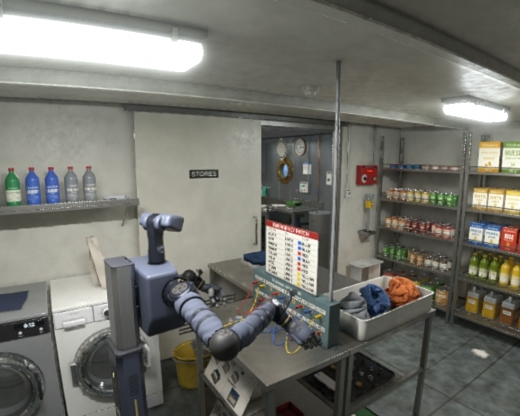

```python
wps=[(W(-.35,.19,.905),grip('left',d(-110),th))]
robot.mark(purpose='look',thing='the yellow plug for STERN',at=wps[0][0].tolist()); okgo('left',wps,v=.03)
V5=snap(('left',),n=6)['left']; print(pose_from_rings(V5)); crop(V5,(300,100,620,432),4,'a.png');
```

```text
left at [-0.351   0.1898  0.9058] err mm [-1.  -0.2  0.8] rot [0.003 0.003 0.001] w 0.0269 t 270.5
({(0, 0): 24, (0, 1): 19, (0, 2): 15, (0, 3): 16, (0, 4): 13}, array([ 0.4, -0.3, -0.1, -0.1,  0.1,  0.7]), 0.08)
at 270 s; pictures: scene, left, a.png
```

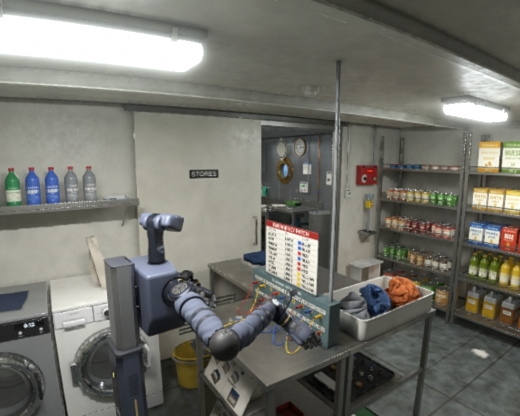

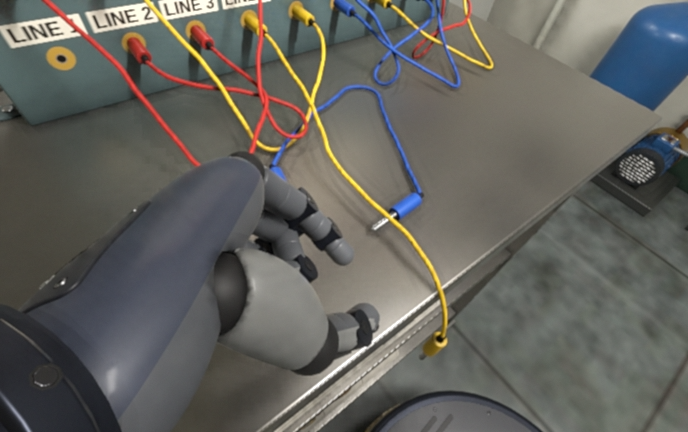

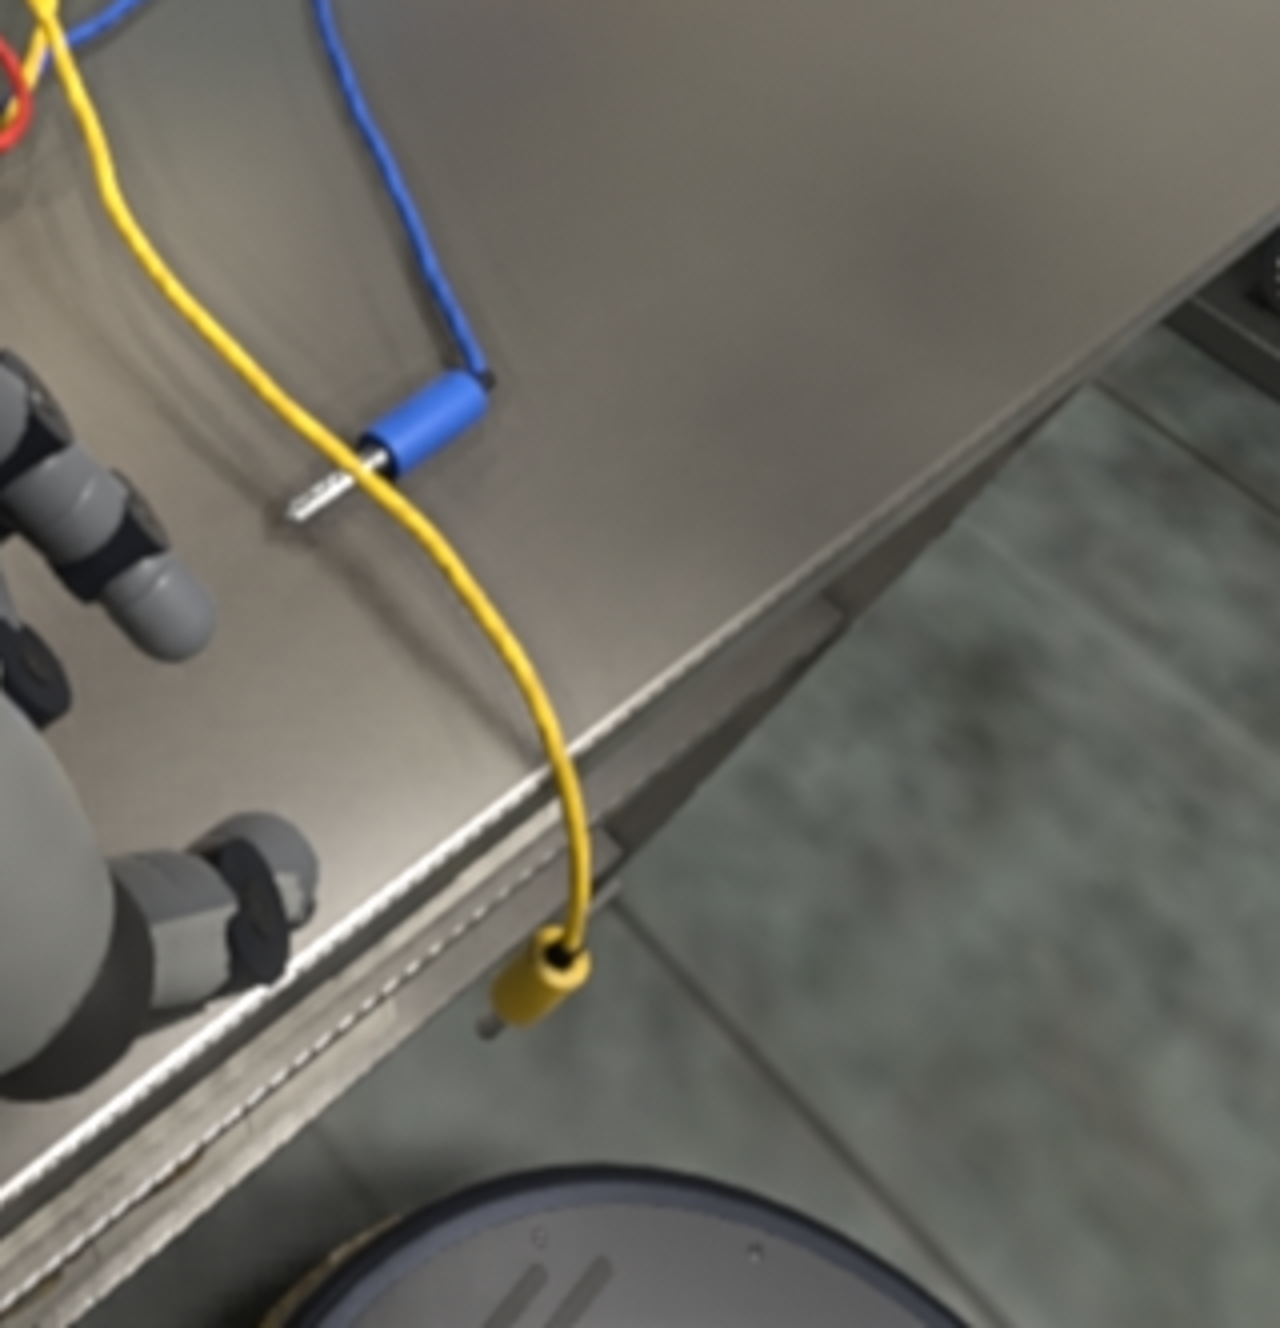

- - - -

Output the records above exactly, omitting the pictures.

```python
wps=[(W(-.35,.19,.905),grip('left',d(-110),th))]
robot.mark(purpose='look',thing='the yellow plug for STERN',at=wps[0][0].tolist()); okgo('left',wps,v=.03)
V5=snap(('left',),n=6)['left']; print(pose_from_rings(V5)); crop(V5,(300,100,620,432),4,'a.png');
```

```text
left at [-0.351   0.1898  0.9058] err mm [-1.  -0.2  0.8] rot [0.003 0.003 0.001] w 0.0269 t 270.5
({(0, 0): 24, (0, 1): 19, (0, 2): 15, (0, 3): 16, (0, 4): 13}, array([ 0.4, -0.3, -0.1, -0.1,  0.1,  0.7]), 0.08)
at 270 s; pictures: scene, left, a.png
```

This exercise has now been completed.